Stéphane Audoin-Rouzeau and Annette Becker, 14–18: Understanding the Great War (New York: Hill & Wang), 280 pp., $24.00, ISBN 0-8090-4643-1.
Jeremy Black, ed., War in the Modern World since 1815 (London: Routledge, 2003), 268 pp., £18.99, ISBN 0-415-25140-0.
Gail Braybon, ed., Evidence, History, and the Great War: Historians and the Impact of 1914–18 (Oxford: Berghahn, 2003), 304 pp., £50.00, ISBN 1-57181-726-7.
Roger Chickering and Stig Förster, eds., The Shadows of Total War: Europe, East Asia, and the United States, 1919–1939 (Washington, DC, and Cambridge: German Historical Institute and Cambridge University Press, 2003), 364 pp., $60.00, ISBN 0-521-81236-4.
Andrew Green, Writing the Great War: Sir James Edmonds and the Official Histories, 1915–48 (London: Frank Cass, 2003), 200 pp., £19.99, ISBN 0-7146-8430-9.
John H. Morrow Jr, The Great War: An Imperial History (New York: Routledge, 2003), 352 pp., $27.50, ISBN 0-415-20439-9.
Mario Morselli, Caporetto, 1917: Victory or Defeat? (London: Frank Cass, 2000), 176 pp., £65.00 (hb), ISBN 0-714-65073-0.
Gary Sheffield, Forgotten Victory: The First World War, Myths and Realities (London: Headline, 2001), 318 pp., £7.99, ISBN 0-747-27157-7.
The powers of Europe fought the Great War for more than four years, but it took France fifteen years to write its official history, Germany nineteen years, and the United Kingdom an astonishing twenty-six years.
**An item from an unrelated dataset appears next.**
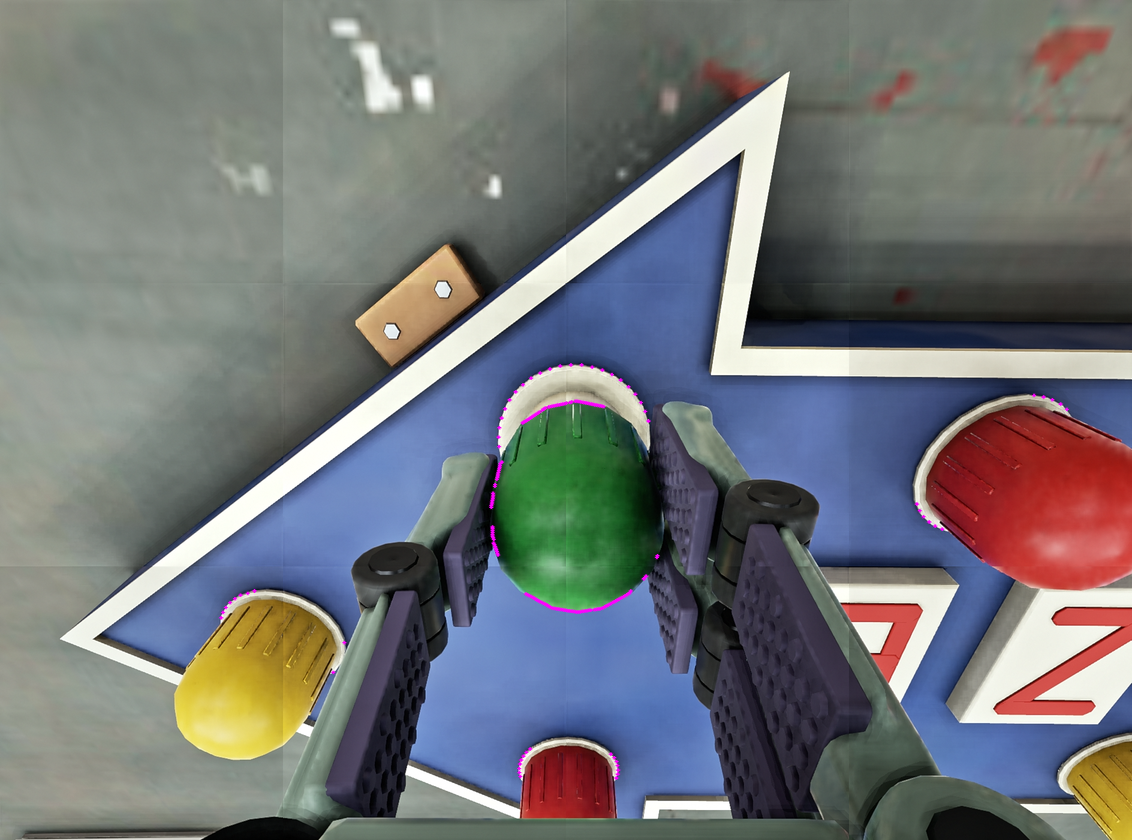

These works, moreover, encompass only land operations and fill twenty-three extraordinarily detailed volumes for France, an equal number for Great Britain, and fourteen volumes for Germany. The time and energy needed to compile the thousands of necessary documents, organise that data, and construct the interpretations reflect both the enormity of the war itself and the difficulty of finding meaning in an event that so deeply shook the continent.